Wang等人(2018)在一个中国大家族中,分离了5代以上常染色体显性遗传非综合征舌后进行性耳聋(DFNA74;618140),确定了PDE1C基因(A320S;602987.001)错义突变的杂合性,该基因与家族中的疾病完全分离,在对照组中未发现。
Cygnar和Zhao(2009)产生了Pde1c-/-小鼠、Pde4a(600126)-/-小鼠和双敲除Pde1c-/-Pde4a-/-小鼠,并通过嗅觉电图(EOG)对嗅觉感觉神经元(OSN)反应进行了电生理学分析。

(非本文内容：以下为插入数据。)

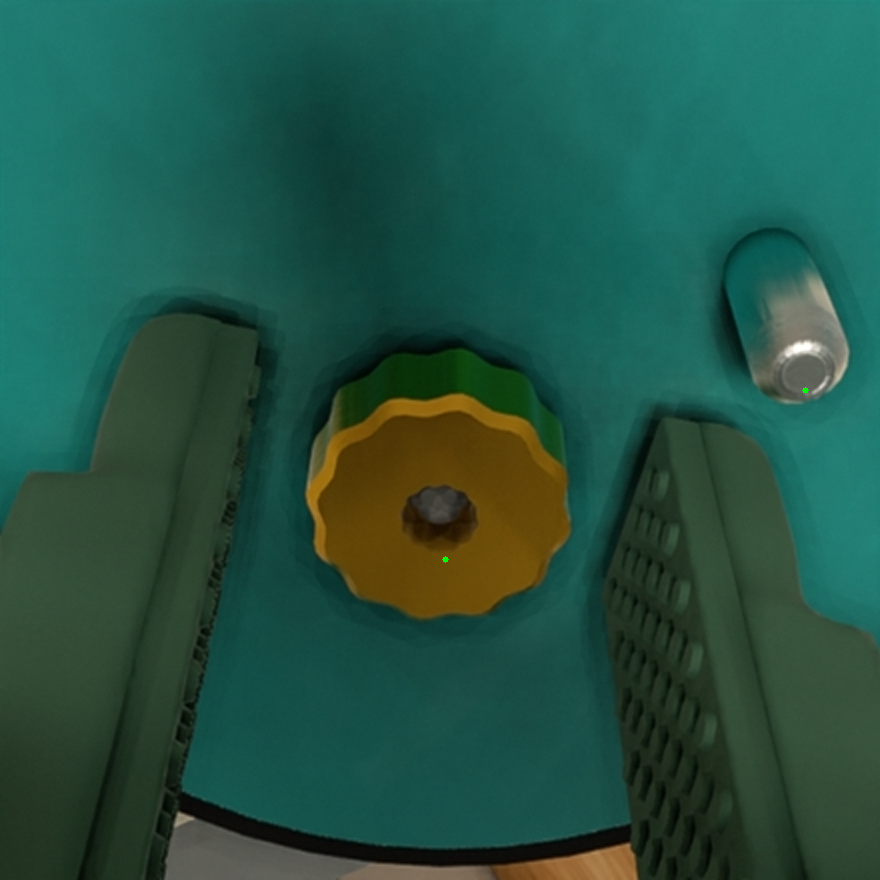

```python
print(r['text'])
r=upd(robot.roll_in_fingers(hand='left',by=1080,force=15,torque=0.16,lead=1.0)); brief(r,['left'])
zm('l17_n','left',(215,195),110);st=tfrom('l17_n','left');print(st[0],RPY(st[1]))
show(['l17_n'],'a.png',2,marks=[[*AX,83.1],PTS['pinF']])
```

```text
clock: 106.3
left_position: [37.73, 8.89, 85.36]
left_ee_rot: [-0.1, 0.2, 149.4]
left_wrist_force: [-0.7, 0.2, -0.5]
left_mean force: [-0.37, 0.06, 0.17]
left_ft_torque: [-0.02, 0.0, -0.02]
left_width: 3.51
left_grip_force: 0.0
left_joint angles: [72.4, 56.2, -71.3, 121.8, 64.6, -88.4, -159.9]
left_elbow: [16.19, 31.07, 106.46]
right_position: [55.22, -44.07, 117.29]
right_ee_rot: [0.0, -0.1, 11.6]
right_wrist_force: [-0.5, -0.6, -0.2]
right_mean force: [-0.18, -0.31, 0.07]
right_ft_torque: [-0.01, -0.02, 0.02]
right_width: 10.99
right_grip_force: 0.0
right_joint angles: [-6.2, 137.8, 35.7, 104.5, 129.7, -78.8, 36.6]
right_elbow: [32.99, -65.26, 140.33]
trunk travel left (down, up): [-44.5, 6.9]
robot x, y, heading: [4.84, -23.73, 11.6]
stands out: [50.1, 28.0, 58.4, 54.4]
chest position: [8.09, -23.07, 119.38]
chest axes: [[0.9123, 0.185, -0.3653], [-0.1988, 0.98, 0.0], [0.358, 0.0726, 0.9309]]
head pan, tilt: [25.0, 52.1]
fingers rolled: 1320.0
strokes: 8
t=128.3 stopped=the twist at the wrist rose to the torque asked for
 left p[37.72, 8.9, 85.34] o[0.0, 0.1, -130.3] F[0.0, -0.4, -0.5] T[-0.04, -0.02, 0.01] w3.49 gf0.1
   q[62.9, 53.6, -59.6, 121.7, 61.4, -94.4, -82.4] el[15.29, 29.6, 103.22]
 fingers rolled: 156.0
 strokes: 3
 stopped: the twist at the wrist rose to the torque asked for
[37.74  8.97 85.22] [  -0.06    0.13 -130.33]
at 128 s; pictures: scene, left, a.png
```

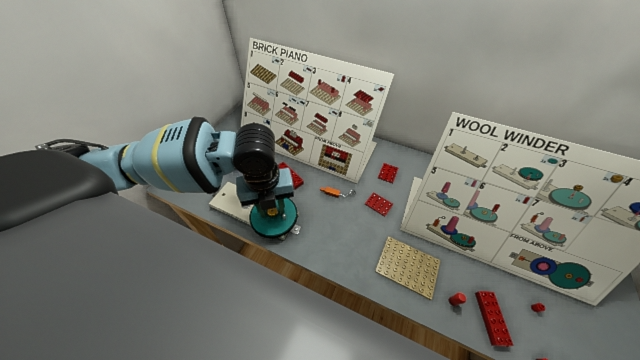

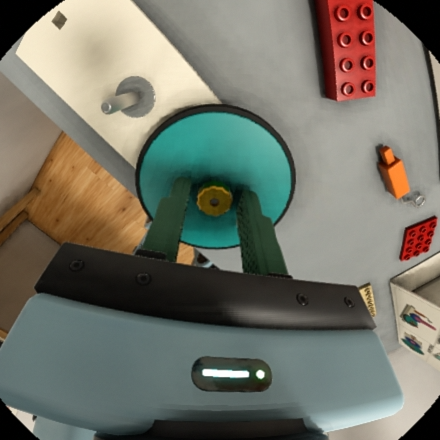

预测Pde1c的缺失会延长反应终止,但相反,Pde1c-/-OSNs显示出EOG振幅降低、反应终止更快和起效动力学较慢。催化活性测定表明,Pde1c基因敲除消除了OSN纤毛的所有PDE活性。仅在双敲除Pde1c-/-Pde4a-/-小鼠中观察到反应终止时间延长和基线噪音增加,这表明纤毛中的Pde1c或纤毛外的Pde4a活性足以快速终止EOG反应。进一步分析还表明,在Pde1c-/-、Pde4a-/-和Pde1c-/-Pde4a--/-小鼠中,OSN对重复气味暴露的适应受到不同的影响。Pde1c-/-OSN对气味的敏感性降低,对重复刺激的适应性减弱。Cygnar和Zhao(2009)认为PDE1C可能参与调节OSN敏感性和适应性。